Frank Ebersole
From Wikipedia, the free encyclopedia
This article may require cleanup to meet Wikipedia's quality standards. Please improve this article if you can. (May 2007) |
This biographical article or section is written like a résumé. Please help improve it by revising it to be neutral and encyclopedic. (May 2008) |
This article does not cite any references or sources. (May 2007) Please help improve this article by adding citations to reliable sources. Unverifiable material may be challenged and removed. |
Frank B. Ebersole was drawn from biology into philosophy by reflecting on the views of authors who thought a new metaphysics was required by the theory of evolution. Later he was attracted by ideas of analytic philosophy and ordinary language philosophy. Thinking about problems with these philosophical methods led him to a philosophical approach that is without precedent.[citation needed] His writings make a reader rethink his or her approach to philosophy, whatever it may be.
[edit] Biography
Frank B. Ebersole (b. 1919) majored in zoology first at Indiana University and then at Heidelberg College. After several years as a philosophy graduate student at Yale University, he transferred to the University of Chicago, where he received his Ph.D. in philosophy in 1947. While a graduate student at Chicago, he won the Fiske Poetry Prize.
Initially Ebersole was especially interested in philosophers who brought a biological perspective to their philosophy (Henri Bergson, Alfred North Whitehead, and Charles Hartshorne, for example). He also was influenced by ideas of logical analysis (especially as practised by Rudolph Carnap). But as he struggled with philosophical problems and worked to understand the later ideas of Ludwig Wittgenstein and the ideas of J. L. Austin, Gilbert Ryle, and Outs Bouwsma, he developed a unique philosophical approach.
Ebersole has held teaching posts at Carleton College, Oberlin College, San Jose State University, University of the Pacific, Stanford University, Albion College, and University of Alberta, but most of his academic career was spent at the University of Oregon, where he served a period as department chairman and organizer and director of graduate studies. He's read philosophical papers at the University of California at Berkeley, Stanford University, The University of Oregon, University of Alberta, University of Calgary, University of Victoria, and Reed College.

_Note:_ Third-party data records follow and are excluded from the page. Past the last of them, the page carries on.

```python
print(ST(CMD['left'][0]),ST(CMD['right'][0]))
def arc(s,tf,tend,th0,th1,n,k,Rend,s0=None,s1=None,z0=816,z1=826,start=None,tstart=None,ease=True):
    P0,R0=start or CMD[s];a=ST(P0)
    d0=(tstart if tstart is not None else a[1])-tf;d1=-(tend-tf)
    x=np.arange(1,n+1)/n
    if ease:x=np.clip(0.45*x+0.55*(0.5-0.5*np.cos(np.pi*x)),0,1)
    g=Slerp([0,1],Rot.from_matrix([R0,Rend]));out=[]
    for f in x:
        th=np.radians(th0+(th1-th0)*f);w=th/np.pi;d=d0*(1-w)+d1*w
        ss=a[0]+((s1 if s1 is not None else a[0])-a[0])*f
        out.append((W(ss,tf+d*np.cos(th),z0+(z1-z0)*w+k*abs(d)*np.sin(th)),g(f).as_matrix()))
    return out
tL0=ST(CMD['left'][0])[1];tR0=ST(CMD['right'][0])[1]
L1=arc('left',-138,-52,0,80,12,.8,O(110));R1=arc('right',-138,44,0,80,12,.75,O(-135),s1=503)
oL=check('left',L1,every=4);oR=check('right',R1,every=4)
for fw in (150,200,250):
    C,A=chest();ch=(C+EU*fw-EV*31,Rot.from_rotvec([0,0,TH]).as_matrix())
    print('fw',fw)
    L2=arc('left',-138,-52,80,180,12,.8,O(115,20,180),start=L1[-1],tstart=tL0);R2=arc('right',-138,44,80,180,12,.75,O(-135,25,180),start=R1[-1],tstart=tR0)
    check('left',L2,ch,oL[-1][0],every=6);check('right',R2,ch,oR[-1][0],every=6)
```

He's published philosophical essays in Mind, Journal of Philosophy, Philosophical Quarterly, Philosophy Today, Canadian Journal of Philosophy, and Philosophical Investigations. However, much of his writing was not intended for journal publication and is available only in his three books: Things We Know, Language and Perception, Meaning and Saying.
Professor Ebersole has served on the Executive Committee of the Pacific Division of the American Philosophical Association, as President of the Willamette Valley Philosophical Association, and on the Editorial board of the philosophy journal, Philosophical Investigations (Blackwell Publishers, Oxford).
Besides his intense involvement with philosophical problems, he's also a parent, a photographer, a birder, and has written two books of poetry (Many Times of Year and Song of the Crow).
Ebersole's essays give form to personal struggles with philosophical problems. The essays are attempts to find ways out of philosophical dilemmas and are often dialogues.